Ada dua pasar terapung di Banjarmasin, Kalimantan Selatan. Pasar tersebut
adalah Pasar Terapung Muara Kuin dan Pasar Terapung Siring Pierre Tendean di
Martapura. Namun yang paling terkenal adalah pasar terapung Muara Kuin dan
merupakan pasar terapung tertua di Indonesia.
Banjarmasin sendiri memang memiliki kondisi alam dengan banyaknya aliran
sungai. Tercatat mencapai 60 aliran sungai besar dan kecil yang melintas di
kota ini. Mulai dari sungai Martapura, sungai Barito dan sungai Kuin serta
puluhan sungai lainnya yang membelah wilayah Banjarmasin sehingga menjadikan
kawasan ini sebagai delta atau kepulauan.

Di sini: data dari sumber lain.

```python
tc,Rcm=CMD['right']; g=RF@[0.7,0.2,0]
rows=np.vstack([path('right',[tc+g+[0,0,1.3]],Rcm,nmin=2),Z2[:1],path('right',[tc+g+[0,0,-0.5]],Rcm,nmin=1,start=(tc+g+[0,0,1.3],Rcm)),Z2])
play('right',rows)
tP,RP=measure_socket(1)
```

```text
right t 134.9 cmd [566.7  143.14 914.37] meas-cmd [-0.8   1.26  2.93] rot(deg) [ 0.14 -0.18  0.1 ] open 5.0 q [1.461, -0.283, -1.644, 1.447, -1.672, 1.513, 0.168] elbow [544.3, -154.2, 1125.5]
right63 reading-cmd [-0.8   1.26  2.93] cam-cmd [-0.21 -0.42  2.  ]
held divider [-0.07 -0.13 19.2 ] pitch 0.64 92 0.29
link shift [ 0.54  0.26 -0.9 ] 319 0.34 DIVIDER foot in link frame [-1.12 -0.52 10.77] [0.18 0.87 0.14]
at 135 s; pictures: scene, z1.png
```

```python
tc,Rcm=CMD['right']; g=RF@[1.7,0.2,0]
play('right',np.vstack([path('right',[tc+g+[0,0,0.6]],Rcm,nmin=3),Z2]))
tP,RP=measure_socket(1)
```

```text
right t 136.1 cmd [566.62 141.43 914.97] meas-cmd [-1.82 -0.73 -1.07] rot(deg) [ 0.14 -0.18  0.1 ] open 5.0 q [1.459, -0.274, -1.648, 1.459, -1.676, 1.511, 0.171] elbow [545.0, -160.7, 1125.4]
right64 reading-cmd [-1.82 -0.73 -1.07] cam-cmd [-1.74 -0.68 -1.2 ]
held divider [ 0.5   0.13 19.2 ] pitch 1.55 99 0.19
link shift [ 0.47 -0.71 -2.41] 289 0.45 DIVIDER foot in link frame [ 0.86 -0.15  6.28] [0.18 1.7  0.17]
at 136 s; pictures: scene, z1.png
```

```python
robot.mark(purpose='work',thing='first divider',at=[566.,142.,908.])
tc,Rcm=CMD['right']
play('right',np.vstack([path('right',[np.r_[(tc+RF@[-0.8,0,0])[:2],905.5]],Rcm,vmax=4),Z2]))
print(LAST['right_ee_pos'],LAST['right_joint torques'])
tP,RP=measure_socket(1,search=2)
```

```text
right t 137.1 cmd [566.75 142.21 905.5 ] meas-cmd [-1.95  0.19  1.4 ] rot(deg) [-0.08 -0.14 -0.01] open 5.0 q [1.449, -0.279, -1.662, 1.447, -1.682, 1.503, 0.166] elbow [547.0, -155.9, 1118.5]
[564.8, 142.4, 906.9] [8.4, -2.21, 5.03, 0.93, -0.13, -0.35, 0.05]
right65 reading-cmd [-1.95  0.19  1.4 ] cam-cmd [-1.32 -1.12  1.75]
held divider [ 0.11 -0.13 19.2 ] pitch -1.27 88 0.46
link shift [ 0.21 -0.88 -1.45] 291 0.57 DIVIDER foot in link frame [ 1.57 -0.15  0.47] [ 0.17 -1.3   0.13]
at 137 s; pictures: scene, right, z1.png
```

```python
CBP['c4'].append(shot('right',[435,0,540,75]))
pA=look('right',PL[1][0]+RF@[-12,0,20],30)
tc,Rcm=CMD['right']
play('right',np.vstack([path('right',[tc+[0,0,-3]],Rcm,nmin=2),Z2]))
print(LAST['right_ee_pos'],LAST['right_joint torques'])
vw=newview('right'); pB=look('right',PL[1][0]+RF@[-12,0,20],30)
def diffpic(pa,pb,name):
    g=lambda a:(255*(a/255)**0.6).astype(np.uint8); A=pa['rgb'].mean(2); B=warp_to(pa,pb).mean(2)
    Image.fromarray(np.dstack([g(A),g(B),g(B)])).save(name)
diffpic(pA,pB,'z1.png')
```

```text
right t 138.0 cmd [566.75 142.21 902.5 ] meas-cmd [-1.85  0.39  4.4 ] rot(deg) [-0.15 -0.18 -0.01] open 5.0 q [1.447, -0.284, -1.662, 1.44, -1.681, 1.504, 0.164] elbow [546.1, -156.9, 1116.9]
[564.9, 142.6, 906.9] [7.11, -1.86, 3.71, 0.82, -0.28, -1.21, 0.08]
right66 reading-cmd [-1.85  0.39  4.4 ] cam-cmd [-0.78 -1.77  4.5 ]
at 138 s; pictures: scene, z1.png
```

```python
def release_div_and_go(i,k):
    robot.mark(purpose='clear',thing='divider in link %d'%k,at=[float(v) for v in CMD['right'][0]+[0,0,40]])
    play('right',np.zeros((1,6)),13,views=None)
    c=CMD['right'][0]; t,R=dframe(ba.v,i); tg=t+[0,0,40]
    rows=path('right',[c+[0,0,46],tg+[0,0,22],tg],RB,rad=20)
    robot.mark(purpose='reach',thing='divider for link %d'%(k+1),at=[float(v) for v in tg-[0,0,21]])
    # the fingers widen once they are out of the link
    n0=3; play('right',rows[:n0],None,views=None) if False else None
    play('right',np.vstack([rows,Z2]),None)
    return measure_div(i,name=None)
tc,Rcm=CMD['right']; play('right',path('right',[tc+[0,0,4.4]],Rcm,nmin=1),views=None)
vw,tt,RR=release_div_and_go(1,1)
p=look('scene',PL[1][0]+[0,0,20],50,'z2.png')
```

Dengan kondisi alam yang seperti itu, tak heran jika pasar terapung tersebut
memiliki sejarah yang panjang. Keberadaan pasar terapung Muara Kuin ini tidak
terlepas dari sejarah berdirinya kerajaan Banjar. Menurut informasi, pasar
tersebut bahkan jauh lebih tua dari kerajaan Banjar itu sendiri. Pasalnya
Kerajaan Banjar berdiri sekitar tahun 1595, sedangkan pasar ini sudah ada sejak
abad ke-14. Setelah berdirinya kerajaan Banjar, pasar terapung Muara Kuin mulai
dihidupkan kembali.
Pada awal masa berdirinya, kota Banjarmasin memang bermula di kampung Kuin,
sebuah bandar orang-orang Melayu yang didirikan Patih Masih pada permulaan abad
15. Kampung Kuin, Sungai Kuin dan daerah-daerah disekitarnya menjadi tempat
aktivitas masyarakat dan Kerajaan Banjar yang ramai di bidang ekonomi dan
perdagangan.
Pedagang yang ada di Pasar Terapung Kuin tak hanya orang-orang Kuin ini
sendiri, ada juga para pedagang yang berasal dari daerah Tamban, Anjir, Alalak,
dan Berangas. Kawasan pasar terapung ini merupakan bagian dari pelabuhan sungai
bernama Bandarmasih. Pelabuhan sungai ini meliputi kawasan aliran Sungai Barito
yang membentang dari dari aliran Sungai Kuin hingga Muara Sungai Kelayan,
Banjarmasin Selatan.
Berdasarkan data historis, pasar terapung ini tumbuh secara alami karena
berada di pertemuan beberapa anak sungai sehingga menjadikan kawasan ini
sebagai pusat perdagangan yang strategis. Pada saat itu, pasar ini memang merupakan
tempat utama bagi warga setempat untuk berdagang dan berinteraksi menggunakan
perahu.
Perahu yang mengangkut barang para pedagang ini disebut jukung. Pedagang di
pasar terapung biasanya menjual hasil kebun sendiri atau barang tetangganya
yang disebut dukuh. . Kemudian tangan kedua yang membeli dari para dukuh untuk
dijual kembali disebut panyambangan. Hingga saat ini, transaksi barter antar
pedagang perahu yang disebut Bapanduk dalam bahasa Banjar masih sering terjadi
di pasar ini.
Seiring berjalannya waktu, Pasar Terapung Muara Kuin tidak lagi hanya
sebagai tempat berdagang. Selain fungsi utamanya sebagai pasar jual beli, kini pasar
ini telah berkembang menjadi tujuan wisata yang menarik. Pemerintah Banjarmasin
biasanya menyelenggarakan Festival Pasar Terapung setiap tahun untuk
melestarikan budaya lokal dan menarik perhatian wisatawan domestik dan
mancanegara.
Sayangnya, pasar terapung ini semakin terancam punah. Karena dipengaruhi oleh banyak faktor, keberadaan pasar terapung saat ini seperti peribahasa hidup segan mati tak mau. Sementara itu, sebagian besar pedagang yang tersisa di Pasar Terapung berasal dari Alalak dan Berangas. Kini mereka lebih memilih berjualan di pasar-pasar terdekat. Seperti Pasar Kenjot Alalak Tengah, Pasar Tungging Berangas dan lainnya.